2500 to 2690 MHz— Instructional television and Multipoint Multichannel Distribution Service (MMDS) for fixed wireless.
PCS frequencies were auctioned off in 1996 to many companies including NextWave Telecom Inc. and Metro PCS. Both of these companies filed for bankruptcy and to date have not used the spectrum. The FCC repossessed the licenses and held a new auction for the licenses won by NextWave. Companies backed by Verizon, VoiceStream Wireless, Dobson Communications, AT&T Wireless and Cingular submitted the highest bids. However, in June 2001 the courts ruled that the FCC had no right to reclaim the licenses. Moreover, a bankruptcy court refused to allow the government to repossess the Metro PCS licenses. It's not known if the government will appeal these decisions or if NextWave and Metro PCS will sell the licenses to other cellular companies.
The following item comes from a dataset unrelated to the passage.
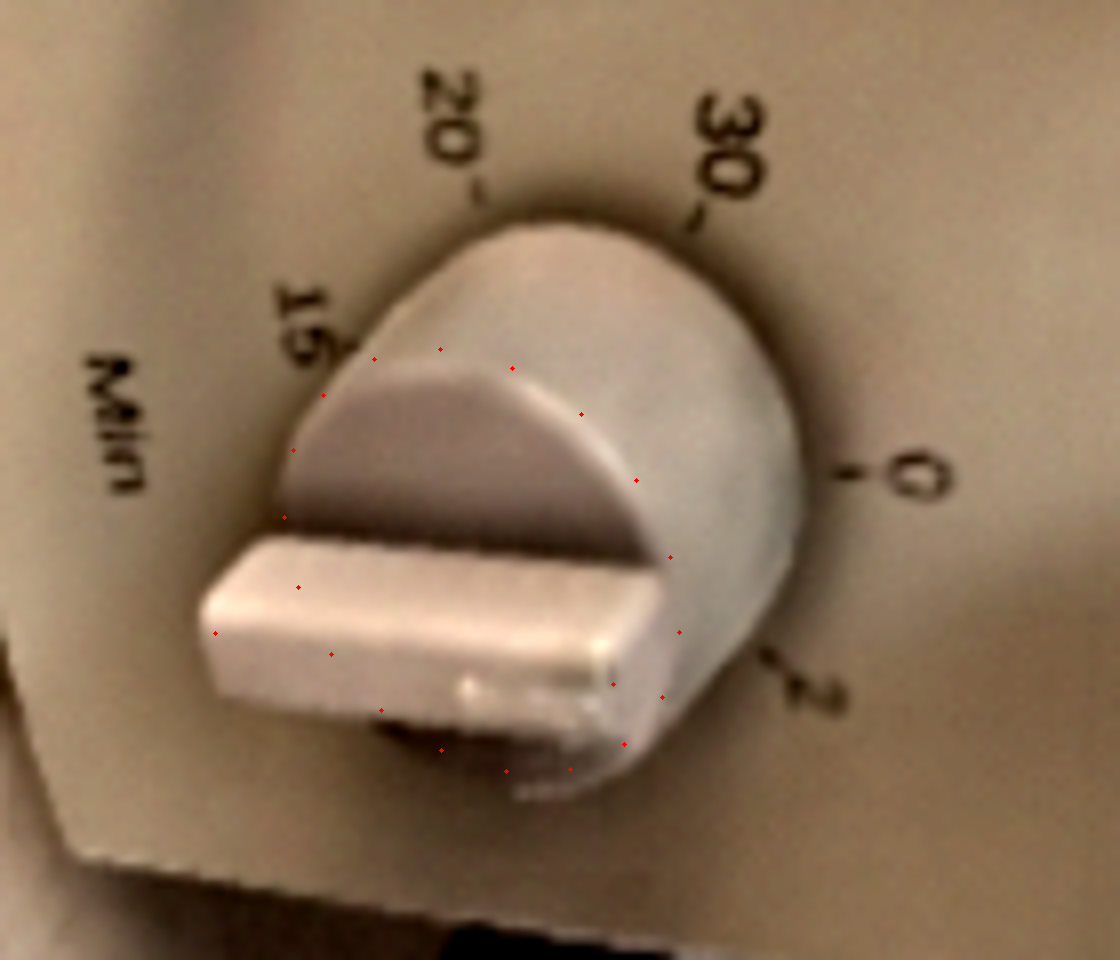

The lack of unassigned, usable spectrum is an enormous problem in the United States. Spectrum in lower frequencies was given out to public service agencies, television, police and radio. As higher frequencies became usable, they were assigned for applications such as fixed wireless and very small aperture terminal (VSAT) satellites without adequate planning. Moreover, free spectrum was given to television broadcasters for digital television. Broadcasters have spectrum they currently use for analog television plus spectrum for digital television. The government is planning to auction, for wireless service, the frequencies used for UHF (ultra high frequencies) channels 11 to 69, which TV broadcasters are scheduled to give up by 2006.
The auctions are scheduled to start with parts of channels 60 to 69 that are not in major markets in 2003. However, cellular providers prefer to wait until and if spectrum in major markets opens up. President Bush has proposed a two-year delay on these auctions, which cover the 700 MHz range.
The ITU has stated that each country is free to select the spectrum to be used for 3G. However, devices for roaming service will be simpler to manufacture if they operate on the same frequencies worldwide. The FCC originally stated that it would identify spectrum for 3G systems by July 2001 and hold an auction by September 30, 2002. In June 2001, it announced that it would not meet the July 2001 date and would continue working on the matter.